Our studies on the surface functionalization of Au have led us to propose dithiocarbamate-anchored monolayers (DAMs) as a robust alternative to alkanethiol-based SAMs under ambient conditions.¹² Dithiocarbamates (DTCs) have been widely used for decades as chelating ligands in coordination chemistry,¹³ but their application as chemisorptive surfactants has been largely overlooked until recently.^{14,15,16,17,18,19} DTCs feature a carbodithioate (−CS₂) group whose intramolecular S-S distance is nearly equal to that of adjacent bonding sites on Au surfaces, suggesting a simple form of epitaxial adsorption (see Figure 1).²⁰ Furthermore, the chemical structure of simple DTCs allow for the formation of stable monolayers without significant interchain interactions.
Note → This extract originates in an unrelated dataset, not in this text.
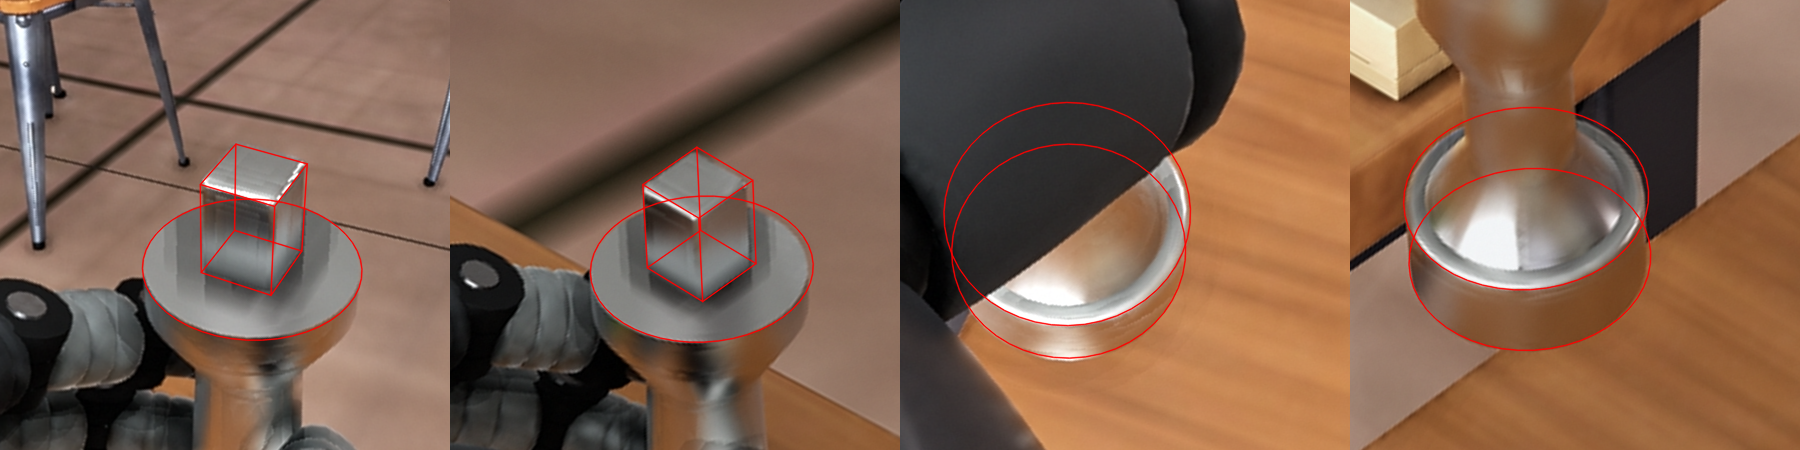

A recent scanning tunneling microscopy study of diethyl DTC on Au(111) revealed densely packed DAMs with moderate local order.^17a

Figure 1.

Dithiocarbamate-anchored monolayers (DAMs) by in situ condensation of amines and CS₂.

A wide variety of DTCs can be prepared in situ by the condensation of CS₂ with nucleophilic amines, using mildly basic conditions and polar solvents.^13,21 This simple condensation can be conducted either offline or in the presence of Au substrates, permitting DAMs to be assembled from amines in a single step. DTCs can even be formed and attached onto Au surfaces in water, providing a useful complement to bioconjugation methods developed for amines. Lastly, we have found DAMs assembled from N,N-dialkyl DTCs to resist displacement by polar thiols such as mercaptoethanol.¹² This feature has special relevance for surfaces in physiological settings, where biogenic thiols such as cysteine and glutathione can act as competing adsorbates and contribute toward surface degradation and biofouling.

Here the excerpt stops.